Die Wahl markiert einen Bruch mit der bisherigen deutschen Erfolgsgeschichte bei den Vereinten Nationen. In den Jahren 1977–1978, 1987–1988, 1995–1996, 2003–2004, 2011–2012 und 2019–2020 war Berlin entweder ohne ernsthafte Gegenkandidaten angetreten oder galt als klarer Favorit. Kam es zu schärferer Konkurrenz, verzichtete Deutschland in der Vergangenheit oft auf eine Kandidatur.

Wadephul hatte bereits im vergangenen Jahr Reformen angemahnt. Der Sicherheitsrat müsse um zusätzliche ständige und nichtständige Sitze erweitert werden, insbesondere für Afrika, Asien und Lateinamerika. Die deutsche Forderung ist Teil einer breiteren Debatte, in die auch der sogenannte Globale Süden einbezogen wird. Seit Jahren kritisieren zahlreiche Staaten aus dieser Gruppe die mangelnde Repräsentation im Sicherheitsrat. Afrikanische Staats- und Regierungschefs fordern mindestens zwei ständige Sitze für ihren Kontinent. UN-Generalsekretär António Guterres bezeichnete den Ausschluss Afrikas von ständigen Sitzen kürzlich als „nicht zu rechtfertigen”.

Auch Indien erhebt Anspruch auf einen ständigen Sitz. Neu-Delhi begründet dies mit seiner Bevölkerungsgröße, wirtschaftlichen Bedeutung, seinem demokratischen System und seiner langjährigen Beteiligung an UN-Friedensmissionen. Mit der Initiative „Voice of Global South” versucht Indien zudem, seine Rolle als Vertreter der Entwicklungsländer in der internationalen Ordnungspolitik zu stärken.
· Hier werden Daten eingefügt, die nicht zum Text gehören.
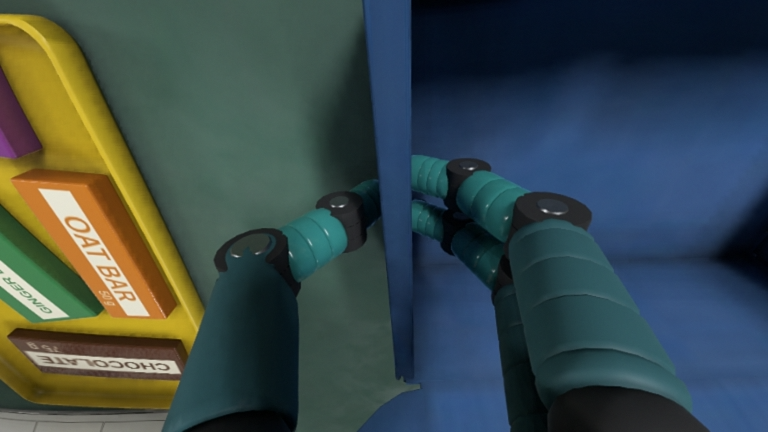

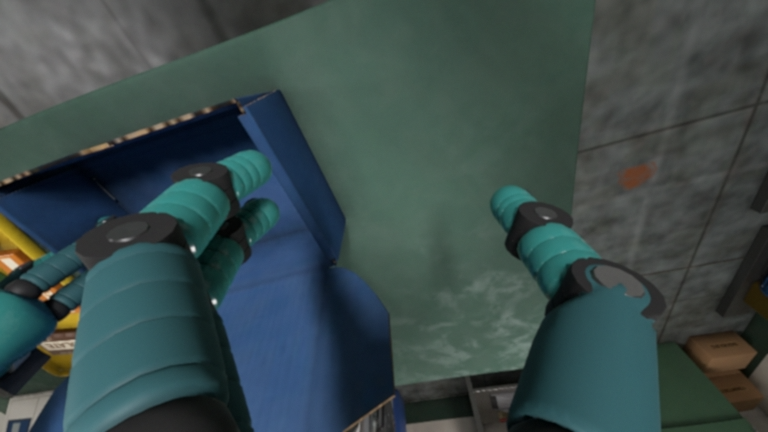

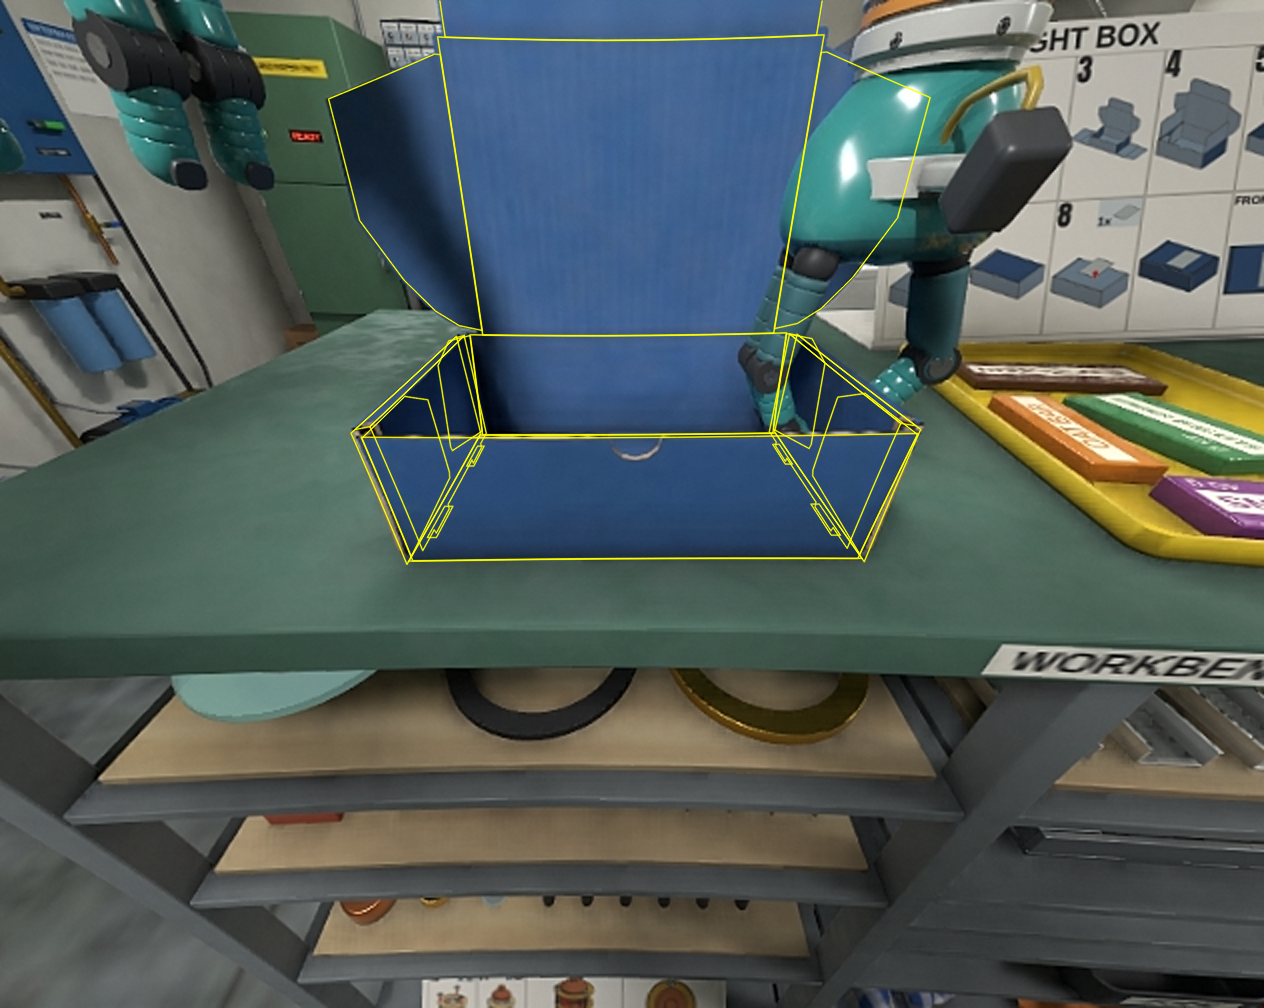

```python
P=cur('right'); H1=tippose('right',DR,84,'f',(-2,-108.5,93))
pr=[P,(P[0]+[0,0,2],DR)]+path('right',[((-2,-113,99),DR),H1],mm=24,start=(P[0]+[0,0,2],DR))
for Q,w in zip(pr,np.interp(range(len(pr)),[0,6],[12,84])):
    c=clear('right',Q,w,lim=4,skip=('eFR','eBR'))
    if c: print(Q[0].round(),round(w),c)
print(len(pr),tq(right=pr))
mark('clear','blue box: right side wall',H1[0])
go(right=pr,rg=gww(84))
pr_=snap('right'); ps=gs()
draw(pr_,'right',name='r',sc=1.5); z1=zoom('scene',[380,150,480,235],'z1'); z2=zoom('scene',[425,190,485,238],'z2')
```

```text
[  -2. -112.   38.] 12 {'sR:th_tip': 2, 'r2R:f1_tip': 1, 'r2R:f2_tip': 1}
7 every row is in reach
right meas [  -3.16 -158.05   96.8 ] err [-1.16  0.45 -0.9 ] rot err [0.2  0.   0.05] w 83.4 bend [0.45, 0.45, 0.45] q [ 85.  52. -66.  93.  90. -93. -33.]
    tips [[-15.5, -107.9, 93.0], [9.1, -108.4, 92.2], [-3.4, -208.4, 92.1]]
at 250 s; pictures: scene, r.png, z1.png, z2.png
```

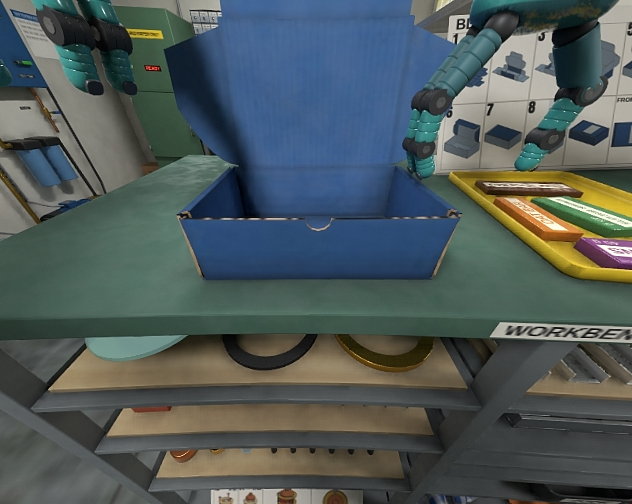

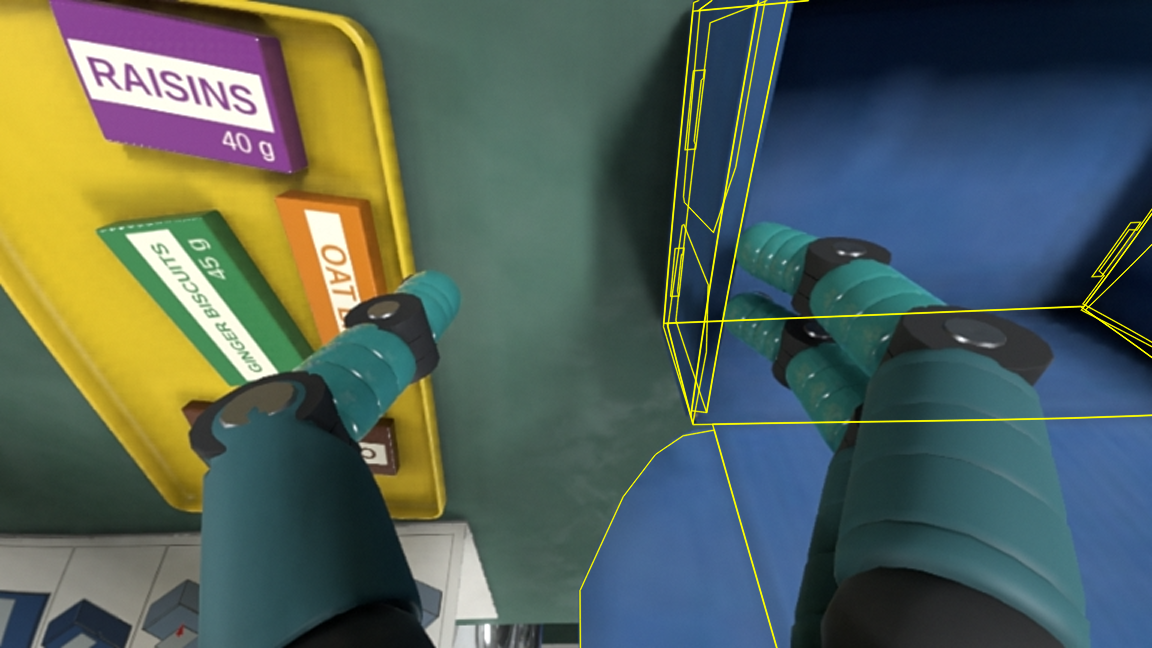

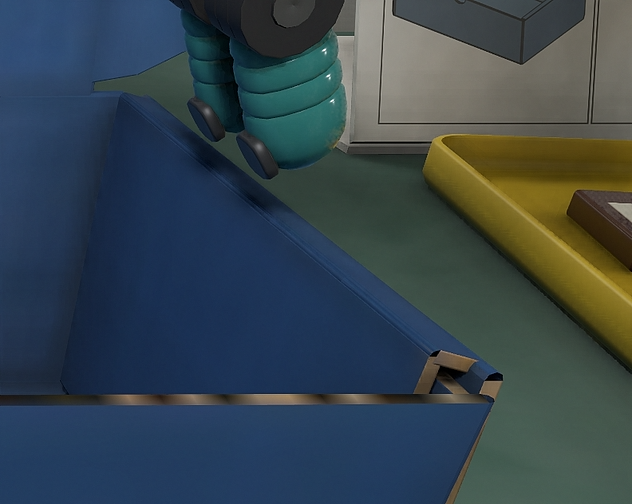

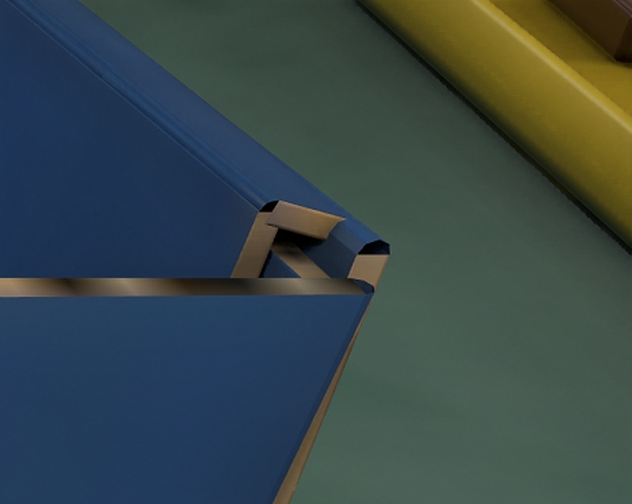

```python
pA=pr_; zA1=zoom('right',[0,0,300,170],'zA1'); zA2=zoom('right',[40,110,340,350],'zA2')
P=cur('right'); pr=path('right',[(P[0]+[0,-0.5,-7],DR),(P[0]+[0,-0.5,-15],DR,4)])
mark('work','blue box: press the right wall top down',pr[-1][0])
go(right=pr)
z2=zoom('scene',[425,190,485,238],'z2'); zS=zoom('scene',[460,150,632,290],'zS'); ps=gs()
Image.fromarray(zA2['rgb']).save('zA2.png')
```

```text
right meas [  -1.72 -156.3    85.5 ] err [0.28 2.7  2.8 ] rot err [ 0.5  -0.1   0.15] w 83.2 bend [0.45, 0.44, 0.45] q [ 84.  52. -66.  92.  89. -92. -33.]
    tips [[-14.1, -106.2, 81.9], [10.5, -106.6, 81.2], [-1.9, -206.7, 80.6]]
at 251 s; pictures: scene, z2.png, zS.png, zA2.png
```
In den anderen Regionalgruppen gab es ebenfalls Neubesetzungen. Simbabwe und Trinidad und Tobago wurden jeweils ohne Gegenkandidaten für Afrika beziehungsweise Lateinamerika und die Karibik gewählt. Im asiatisch-pazifischen Raum setzte sich Kirgisistan gegen die Philippinen durch. Die fünf neu gewählten nichtständigen Mitglieder beginnen am 1. Januar 2027 ihre zweijährige Amtszeit im Sicherheitsrat. Sie ersetzen Pakistan, Somalia, Griechenland, Dänemark und Panama. Die Abstimmung wurde von der ehemaligen deutschen Außenministerin und derzeitigen Präsidentin der UN-Generalversammlung, Annalena Baerbock, geleitet.

Der UN-Sicherheitsrat besteht aktuell aus 15 Mitgliedern. Fünf Staaten verfügen über einen ständigen Sitz mit Vetorecht: Russland, China, die USA, Großbritannien und Frankreich. Zehn weitere Mitglieder werden für jeweils zwei Jahre ohne Vetorecht in regionalen Gruppen gewählt.